To be playful is to seek out difference. Bruner, whose psychological research focuses on education, writes extensively on the topic of discovery. He describes this activity as necessary to the learning process: “Discovery…is in its essence a matter of rearranging or transforming evidence in such a way that one is enabled to go beyond the evidence so reassembled to new insights…Emphasis on discovery, indeed, helps the child to learn the varieties of problem solving, of transforming information for better use, helps him to learn how to go about the very task of learning” (Bruner 82-83, 87). In other words, “one knows they have got somewhere only by getting there” (Teal 299).

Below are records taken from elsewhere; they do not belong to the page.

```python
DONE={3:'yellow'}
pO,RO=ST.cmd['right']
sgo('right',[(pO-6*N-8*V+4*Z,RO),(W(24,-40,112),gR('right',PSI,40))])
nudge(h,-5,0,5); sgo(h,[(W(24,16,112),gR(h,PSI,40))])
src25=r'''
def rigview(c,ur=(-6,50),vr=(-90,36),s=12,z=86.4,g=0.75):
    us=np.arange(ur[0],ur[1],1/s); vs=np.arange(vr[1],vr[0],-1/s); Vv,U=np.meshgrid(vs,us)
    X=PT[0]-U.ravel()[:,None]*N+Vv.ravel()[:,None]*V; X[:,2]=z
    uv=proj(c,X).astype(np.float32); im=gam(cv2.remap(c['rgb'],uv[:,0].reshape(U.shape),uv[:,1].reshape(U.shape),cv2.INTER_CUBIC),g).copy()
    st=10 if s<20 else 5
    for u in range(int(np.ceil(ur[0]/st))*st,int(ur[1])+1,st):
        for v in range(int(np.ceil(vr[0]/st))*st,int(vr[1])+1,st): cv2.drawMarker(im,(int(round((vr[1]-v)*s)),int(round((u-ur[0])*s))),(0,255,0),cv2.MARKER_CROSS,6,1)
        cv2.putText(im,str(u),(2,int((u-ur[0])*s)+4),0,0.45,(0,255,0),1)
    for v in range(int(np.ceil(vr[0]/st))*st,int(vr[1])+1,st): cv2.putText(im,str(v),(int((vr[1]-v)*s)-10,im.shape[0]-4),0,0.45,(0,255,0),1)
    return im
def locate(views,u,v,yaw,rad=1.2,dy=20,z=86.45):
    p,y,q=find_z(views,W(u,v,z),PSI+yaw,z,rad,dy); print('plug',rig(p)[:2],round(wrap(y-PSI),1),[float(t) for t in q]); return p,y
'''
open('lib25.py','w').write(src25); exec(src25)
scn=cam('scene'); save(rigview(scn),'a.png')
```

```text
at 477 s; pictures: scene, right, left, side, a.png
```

This act of discovery, in the view of David Summers, is all-encompassing in terms of possibility. “Play not only involves the application to given materials of existing skills, it also involves their extension and development. It thus explores the absolutely possible, that is, what is able to be done given the means at hand…Play is permutational in the sense that it tends to realize all possibilities, and it is liminal in the sense that it seeks the limits of possibilities” (Summers 102, 106). The act of achieving such a feat without prior knowledge of the established limits requires a degree of experimentation; play is naturally both experimental and improvisational. “Play serves learning through experimentation without risk. Play often lacks any immediately obvious aim, other than the pursuit of stimulation…Play’s endlessly variable series of awkward, exaggerated motions seeks out the approximate arena for later development of true competence” (McCullough 223). It is this thorough engagement of the unknown that reveals just why play is so critical to innovation: “In general, we are very inclined as modern people to think of invention in terms of the analysis of problems and the devising of technological solutions…The opposite is perhaps more often the case, even in the modern world; people – individuals and groups – continually push at the boundaries of what is possible” (Summers 106).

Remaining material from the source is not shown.